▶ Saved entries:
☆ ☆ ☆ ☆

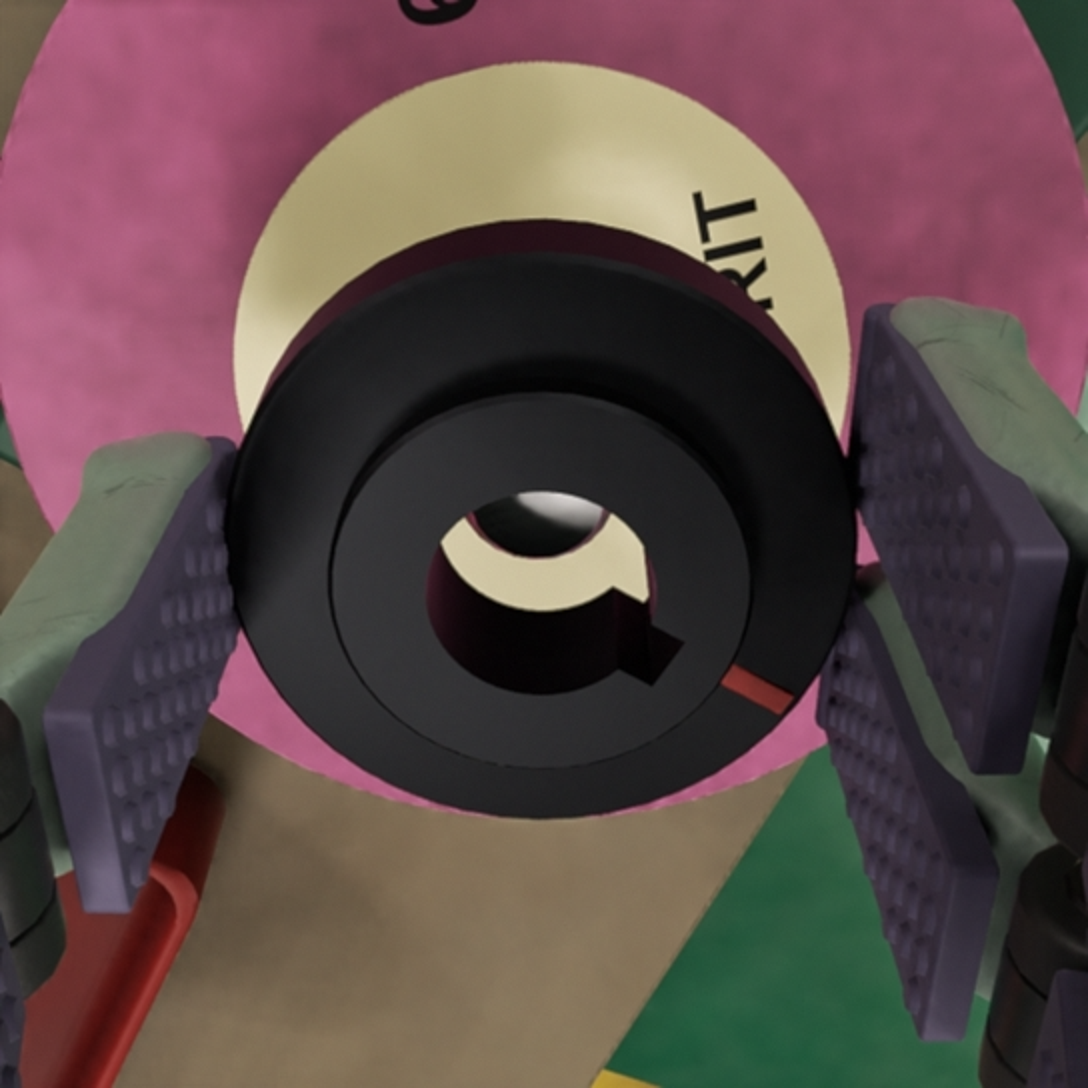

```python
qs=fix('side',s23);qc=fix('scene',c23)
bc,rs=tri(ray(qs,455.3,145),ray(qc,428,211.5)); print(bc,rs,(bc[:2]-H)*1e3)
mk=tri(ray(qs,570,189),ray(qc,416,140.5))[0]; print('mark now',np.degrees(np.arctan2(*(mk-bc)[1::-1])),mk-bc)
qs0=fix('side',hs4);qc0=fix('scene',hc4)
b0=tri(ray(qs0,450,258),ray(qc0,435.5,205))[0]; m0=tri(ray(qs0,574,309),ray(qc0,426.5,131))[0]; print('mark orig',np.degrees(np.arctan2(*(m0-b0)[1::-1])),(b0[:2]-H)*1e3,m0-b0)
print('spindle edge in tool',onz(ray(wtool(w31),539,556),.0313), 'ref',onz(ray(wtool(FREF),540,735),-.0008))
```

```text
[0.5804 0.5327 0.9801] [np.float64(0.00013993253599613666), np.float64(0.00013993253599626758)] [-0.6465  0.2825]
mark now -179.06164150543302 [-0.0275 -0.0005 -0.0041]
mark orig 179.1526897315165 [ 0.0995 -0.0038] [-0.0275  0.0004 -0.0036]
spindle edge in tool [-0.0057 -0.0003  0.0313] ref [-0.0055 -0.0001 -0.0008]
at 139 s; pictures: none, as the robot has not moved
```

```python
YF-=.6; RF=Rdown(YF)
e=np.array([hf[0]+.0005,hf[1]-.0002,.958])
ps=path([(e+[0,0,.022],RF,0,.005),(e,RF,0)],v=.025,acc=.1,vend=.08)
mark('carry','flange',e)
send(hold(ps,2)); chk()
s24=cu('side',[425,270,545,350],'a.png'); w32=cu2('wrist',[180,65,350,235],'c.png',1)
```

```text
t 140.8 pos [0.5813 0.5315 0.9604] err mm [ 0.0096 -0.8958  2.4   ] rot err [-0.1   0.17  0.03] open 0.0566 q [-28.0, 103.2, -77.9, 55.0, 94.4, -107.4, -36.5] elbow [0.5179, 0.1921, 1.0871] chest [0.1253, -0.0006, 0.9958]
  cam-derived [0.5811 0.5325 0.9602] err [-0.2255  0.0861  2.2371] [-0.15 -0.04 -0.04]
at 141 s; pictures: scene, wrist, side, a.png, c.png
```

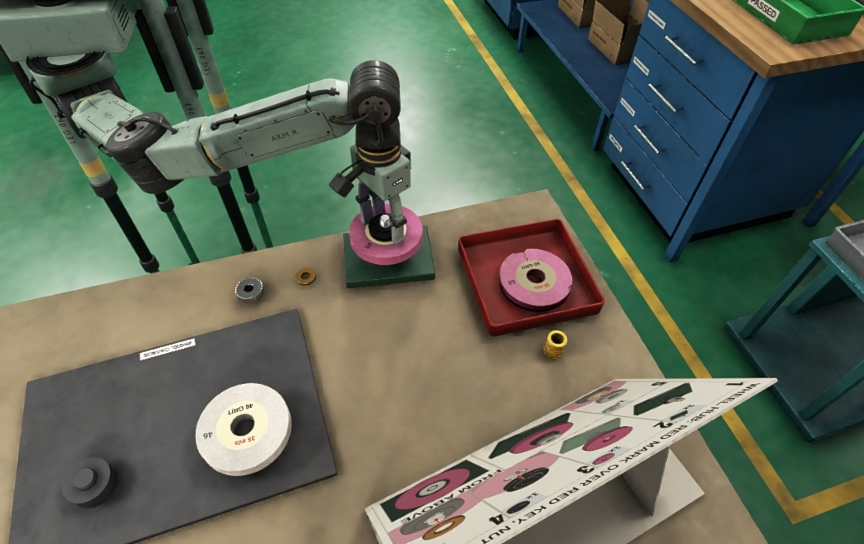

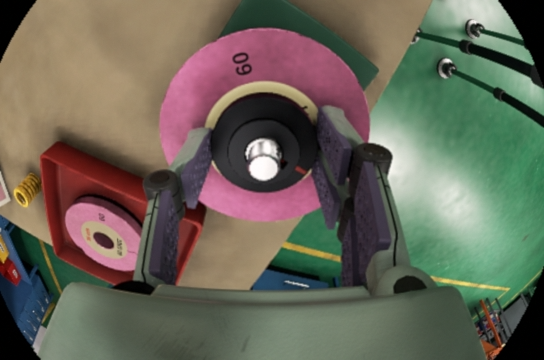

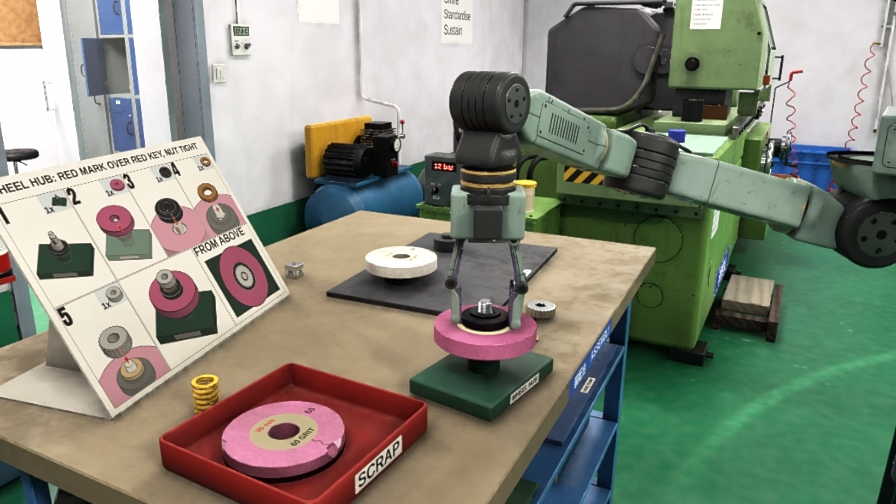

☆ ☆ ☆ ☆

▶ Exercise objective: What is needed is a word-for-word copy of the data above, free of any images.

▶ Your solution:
```python
qs=fix('side',s23);qc=fix('scene',c23)
bc,rs=tri(ray(qs,455.3,145),ray(qc,428,211.5)); print(bc,rs,(bc[:2]-H)*1e3)
mk=tri(ray(qs,570,189),ray(qc,416,140.5))[0]; print('mark now',np.degrees(np.arctan2(*(mk-bc)[1::-1])),mk-bc)
qs0=fix('side',hs4);qc0=fix('scene',hc4)
b0=tri(ray(qs0,450,258),ray(qc0,435.5,205))[0]; m0=tri(ray(qs0,574,309),ray(qc0,426.5,131))[0]; print('mark orig',np.degrees(np.arctan2(*(m0-b0)[1::-1])),(b0[:2]-H)*1e3,m0-b0)
print('spindle edge in tool',onz(ray(wtool(w31),539,556),.0313), 'ref',onz(ray(wtool(FREF),540,735),-.0008))
```

```text
[0.5804 0.5327 0.9801] [np.float64(0.00013993253599613666), np.float64(0.00013993253599626758)] [-0.6465  0.2825]
mark now -179.06164150543302 [-0.0275 -0.0005 -0.0041]
mark orig 179.1526897315165 [ 0.0995 -0.0038] [-0.0275  0.0004 -0.0036]
spindle edge in tool [-0.0057 -0.0003  0.0313] ref [-0.0055 -0.0001 -0.0008]
at 139 s; pictures: none, as the robot has not moved
```

```python
YF-=.6; RF=Rdown(YF)
e=np.array([hf[0]+.0005,hf[1]-.0002,.958])
ps=path([(e+[0,0,.022],RF,0,.005),(e,RF,0)],v=.025,acc=.1,vend=.08)
mark('carry','flange',e)
send(hold(ps,2)); chk()
s24=cu('side',[425,270,545,350],'a.png'); w32=cu2('wrist',[180,65,350,235],'c.png',1)
```

```text
t 140.8 pos [0.5813 0.5315 0.9604] err mm [ 0.0096 -0.8958  2.4   ] rot err [-0.1   0.17  0.03] open 0.0566 q [-28.0, 103.2, -77.9, 55.0, 94.4, -107.4, -36.5] elbow [0.5179, 0.1921, 1.0871] chest [0.1253, -0.0006, 0.9958]
  cam-derived [0.5811 0.5325 0.9602] err [-0.2255  0.0861  2.2371] [-0.15 -0.04 -0.04]
at 141 s; pictures: scene, wrist, side, a.png, c.png
```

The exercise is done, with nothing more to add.